Serious providers forego unsolicited phone calls. You only call them if there are already contractual relationships.

Checklist: How do you recognize dubious financial advisors?

  • The initial telephone contact takes place without a request from the customer.
  • Terms such as "optimize old-age provision", "save taxes" or "risk-free" are used as "decoy".
  • Customer questions are often answered with counter-questions and moral pressure is applied ("Do I look like I'm lying?").
  • The "friendship scam" is supposed to create trust, something like this: "Your work colleague / sports comrade recommended that I ask you whether you would also like to save a lot of money every month."
  • High returns without risk are promised. But: the higher the return, the greater the risk!
  • Only verbal promises are made about the security, return and duration of the offers. Attention: If these promises are not fulfilled, there are problems of proof. Therefore always make promises in writing!
  • Existing investments are badly made and you are asked to terminate them.
  • The considerable costs for sales, preparation of prospectuses, administration and the brokerage of bank loans are concealed.
    Danger: Never let it get rid of, it's all in the prospectus.
  • There is pressure to sign contracts quickly. But: Investment products are a dime a dozen. There is no hurry!
  • A sales prospectus is only handed over after the contract has been signed - often after the withdrawal period has expired.
  • The approval as a financial broker is not entered in a register at BaFin or at the locally responsible Chamber of Industry and Commerce.

How does the financial advisor make his money?

At the expense of the customer! Most "financial advisors" work as self-employed commercial agents on a commission basis. The more and the more expensive products are sold, the brighter the cash register rings.
It is not decisive whether the product fits the customer. It is not uncommon for the conversation to be directed towards a single offer anyway. The focus for the "consultant" is the quick conclusion of a contract. Because time is money.

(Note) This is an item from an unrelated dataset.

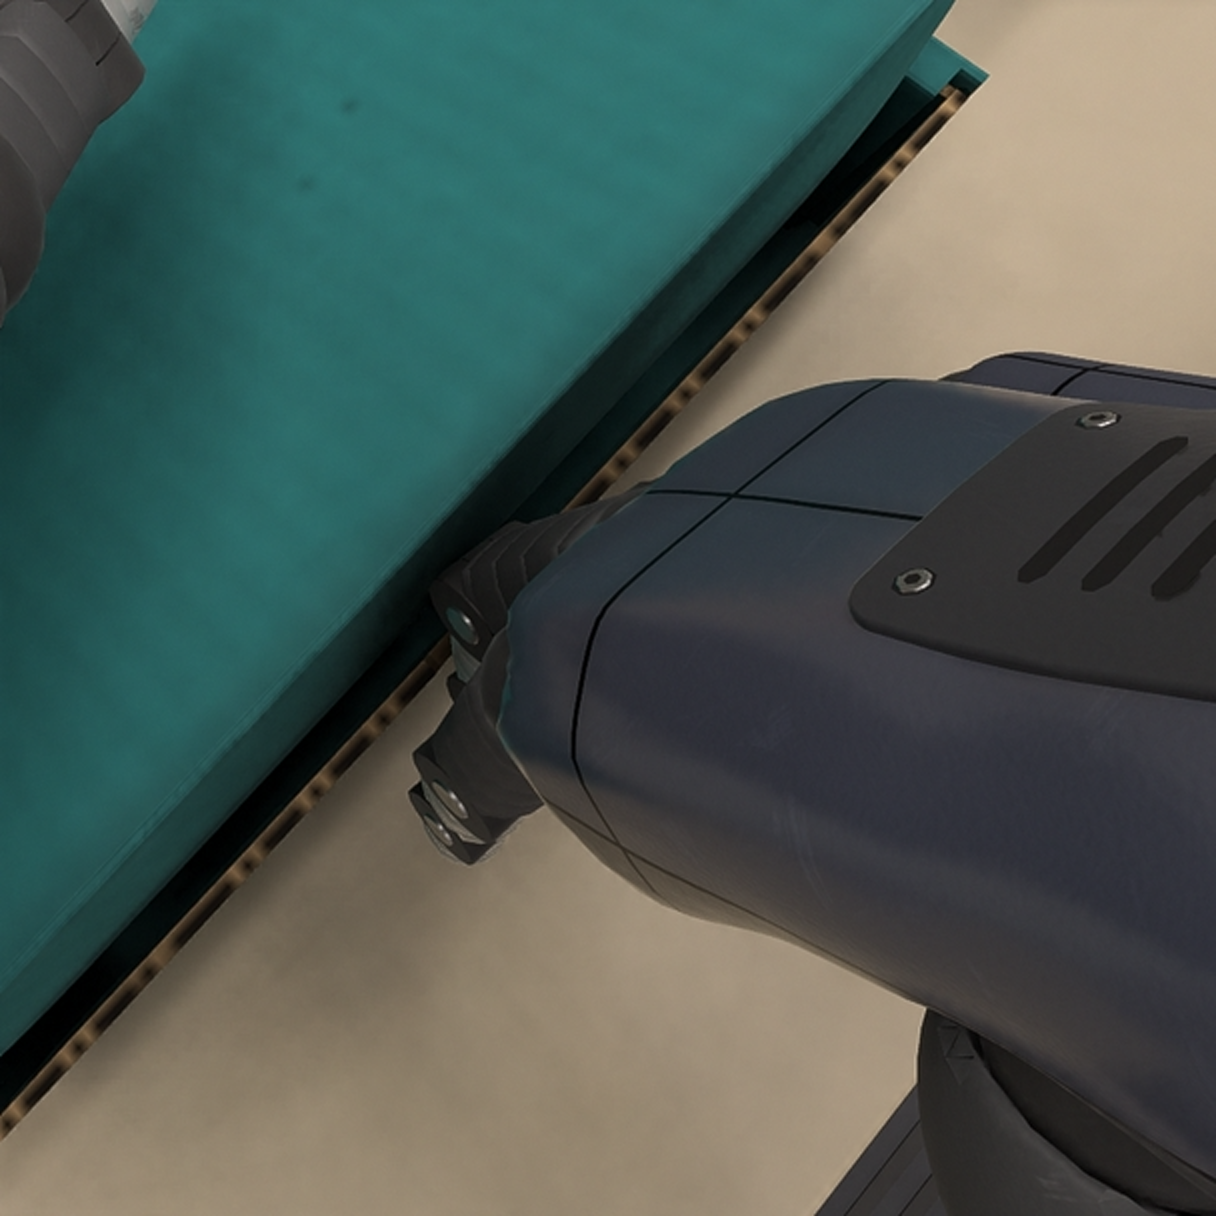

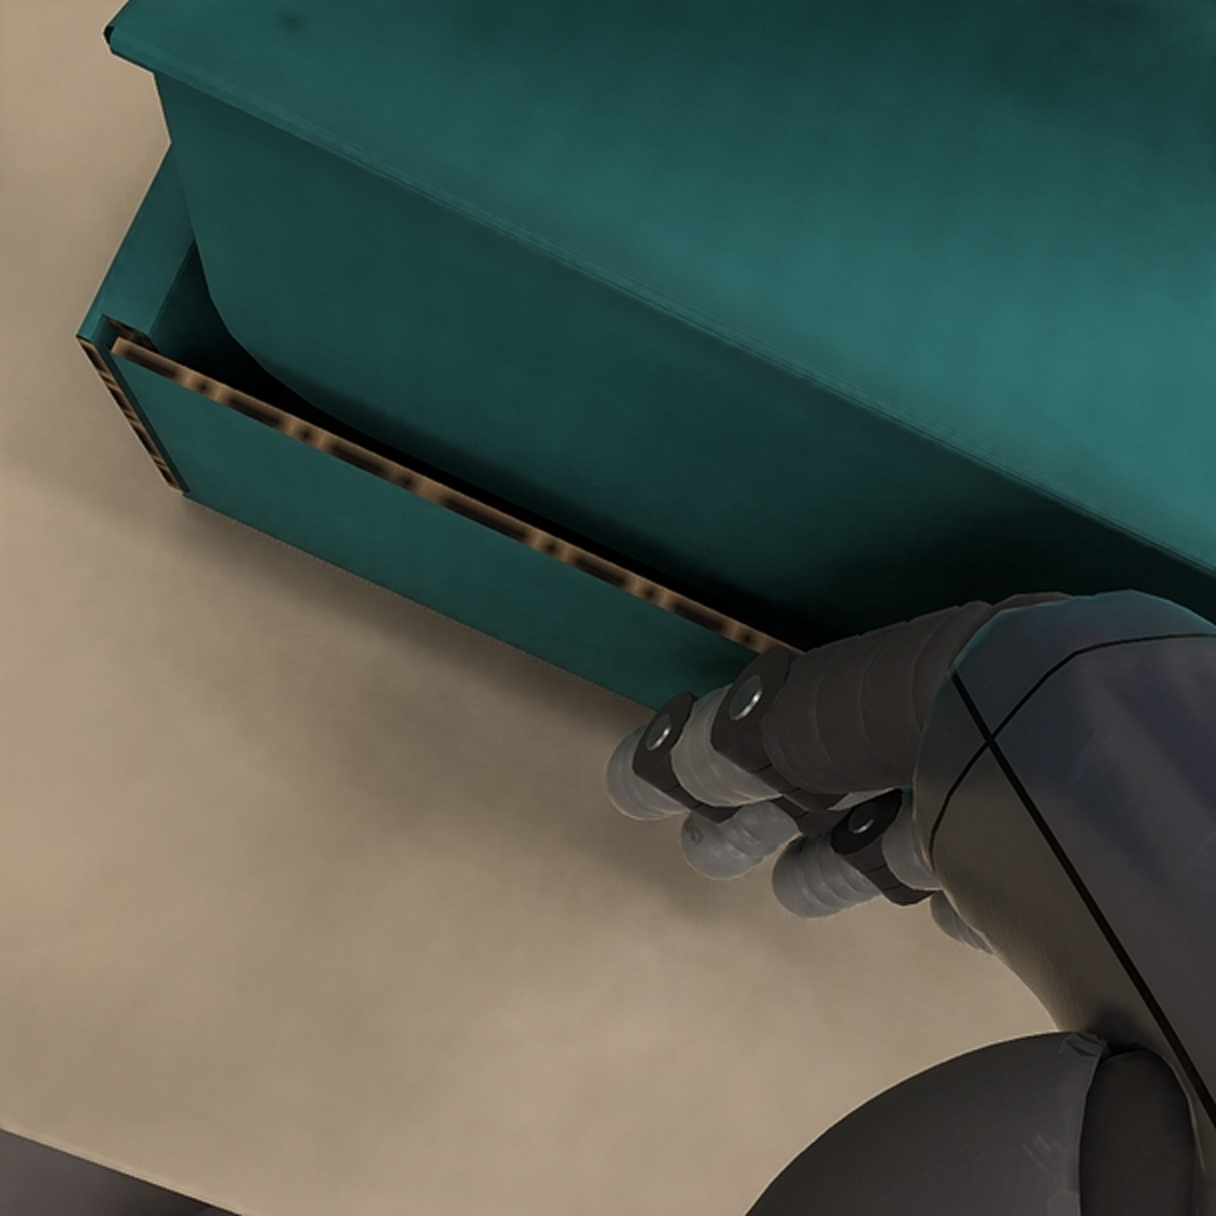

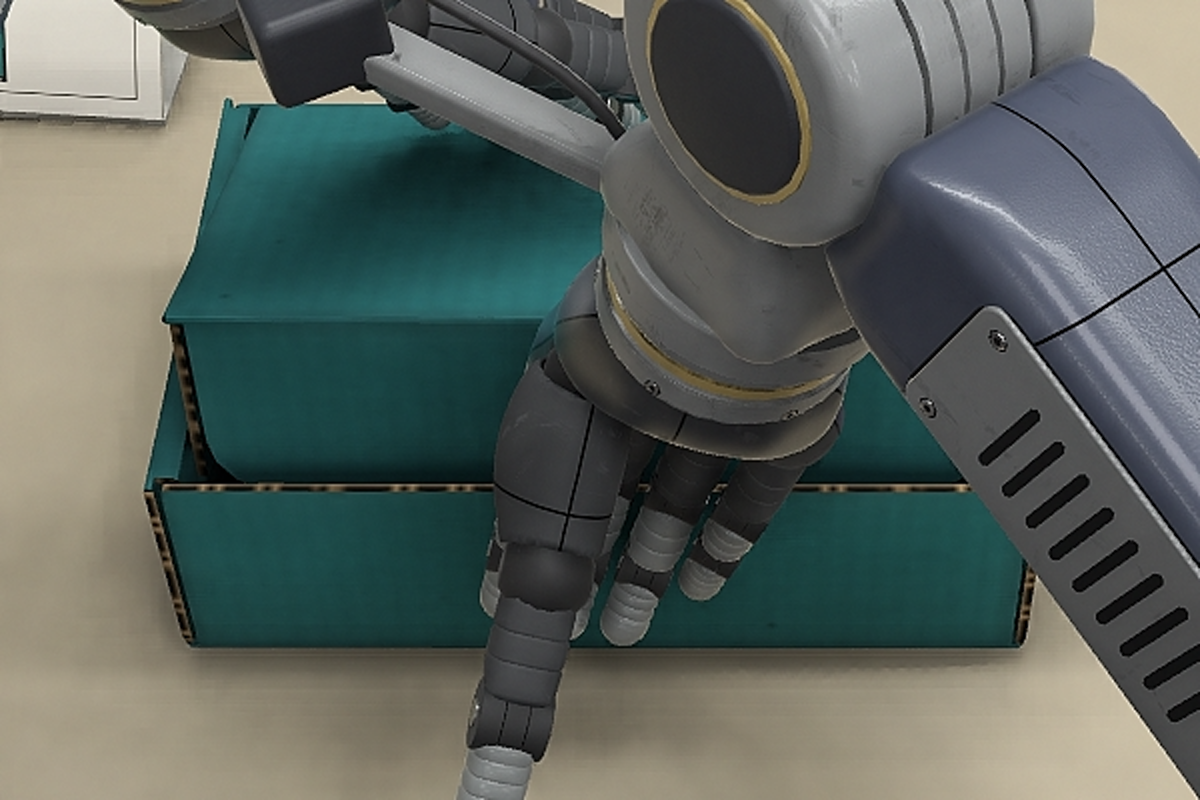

Are there reputable financial advisors?

Yes, typical features are that

  • they give the customer enough time to study the investment documents carefully and recommend that they do so
    get a second opinion, e.g. from a consumer advice center or a tax advisor;
  • they have no problem with confirming and delivering the important facts in writing;
  • they expressly state that the contract can be revoked within 14 days if doubts about the decision arise after the conclusion of the contract.

Important for her!

Never enter into contracts with financial advisors who

  • want to get in touch and talk about monetary matters without prior agreement;
  • come up with the "friendship scam" and push for a hasty conclusion;
  • promise high returns without risk and an exit option at any time;
  • only make verbal commitments.

The best protection against such financial sharks: Simply hang up the phone!